Because I’m not. I live and work in Eastern North Carolina, in one of the poorest and most rural counties in the state. I’m not a scab because, first and foremost, North Carolina is a “right to work” state. “Right to work” as in, “lack of workers’ rights” state. Second reason I know I’m not a scab? There is a very serious teacher shortage in Eastern North Carolina. There are school districts that would probably be forced to close if not for TFA. I’ve seen classrooms in my school staffed by long term substitutes for months because our administration could not find replacement teachers.
I am fortunate enough to be in a TFA region where we are still living out the original purpose of the organization. TFA is putting people into classrooms that otherwise may not have a qualified teacher. Was my Institute training adequate? No. Am I better than the alternative in my region?
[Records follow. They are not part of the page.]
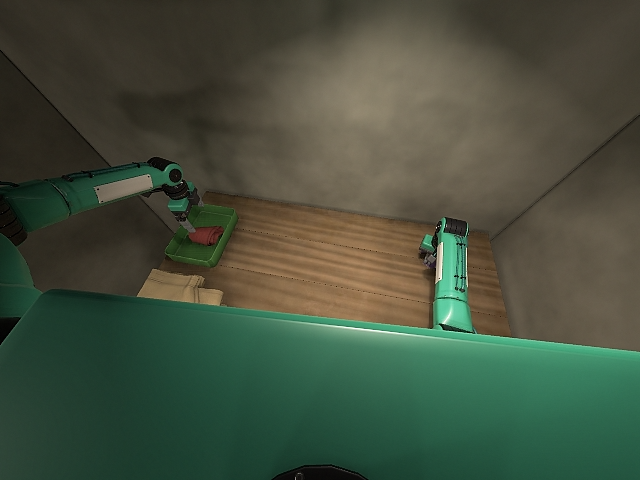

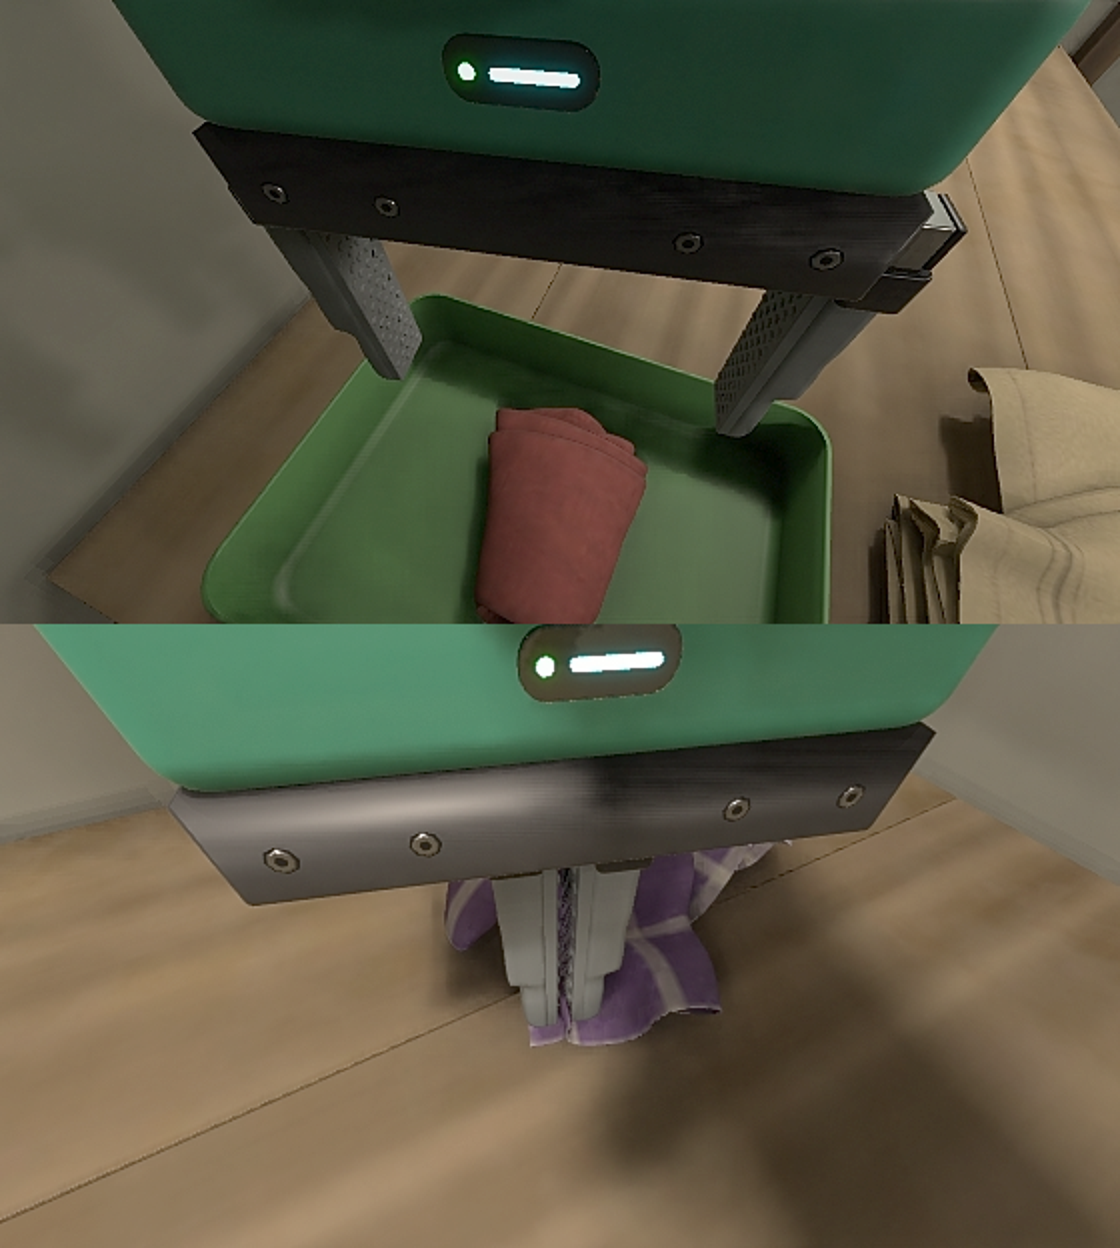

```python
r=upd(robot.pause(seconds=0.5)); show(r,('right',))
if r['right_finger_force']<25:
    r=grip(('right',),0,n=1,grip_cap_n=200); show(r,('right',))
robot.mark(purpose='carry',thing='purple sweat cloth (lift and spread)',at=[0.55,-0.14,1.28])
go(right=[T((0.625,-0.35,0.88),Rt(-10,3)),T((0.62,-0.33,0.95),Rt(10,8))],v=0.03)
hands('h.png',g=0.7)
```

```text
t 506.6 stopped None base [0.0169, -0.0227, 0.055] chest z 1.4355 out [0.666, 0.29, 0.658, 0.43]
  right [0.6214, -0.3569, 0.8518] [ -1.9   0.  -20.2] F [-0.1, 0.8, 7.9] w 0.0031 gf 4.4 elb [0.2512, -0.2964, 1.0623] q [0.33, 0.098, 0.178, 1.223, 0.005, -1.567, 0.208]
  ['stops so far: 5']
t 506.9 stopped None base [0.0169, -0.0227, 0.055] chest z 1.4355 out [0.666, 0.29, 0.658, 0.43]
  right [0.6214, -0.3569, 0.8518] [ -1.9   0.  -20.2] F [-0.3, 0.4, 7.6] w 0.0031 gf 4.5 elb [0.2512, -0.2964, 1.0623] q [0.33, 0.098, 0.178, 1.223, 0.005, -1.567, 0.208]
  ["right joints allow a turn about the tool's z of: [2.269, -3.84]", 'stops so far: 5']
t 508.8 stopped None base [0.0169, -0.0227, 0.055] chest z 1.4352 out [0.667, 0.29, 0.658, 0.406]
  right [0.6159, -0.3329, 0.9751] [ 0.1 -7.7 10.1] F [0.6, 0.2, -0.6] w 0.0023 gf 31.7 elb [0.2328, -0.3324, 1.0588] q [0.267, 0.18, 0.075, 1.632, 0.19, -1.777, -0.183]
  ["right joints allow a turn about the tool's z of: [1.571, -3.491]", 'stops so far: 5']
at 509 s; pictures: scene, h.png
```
Yes, I think so. But I still wonder if, just by being associated with Teach For America, I am contributing to the devaluing of American teachers and the demise of public education. How can I be a TFA CM who underwent five weeks of training and consider myself in the same ranks as people who go through five years of training in a traditional program? And how can I say that I’m not devaluing the traditional teachers, when the entire premise of Teach For America is essentially that they can take people who have no formal education training and put them in classrooms, and they will be just as good as those who have gone through traditional programs?
At the end of the day, I consider myself a teacher. And it sucks spending hours creating performance tasks and completing assignments for online classes to continue my teacher education, only to read another article or Facebook comment about how I’m not a “real” teacher, I’m a scab, I’m adding to the racist and classist policies of our current system.
All I want to do is teach my kids in good faith. And I feel like that’s being taken from me because of Teach For America.
Maybe tourniquet is a better metaphor than band-aid. Temporarily stops the bleeding, but can kill the limb in the process?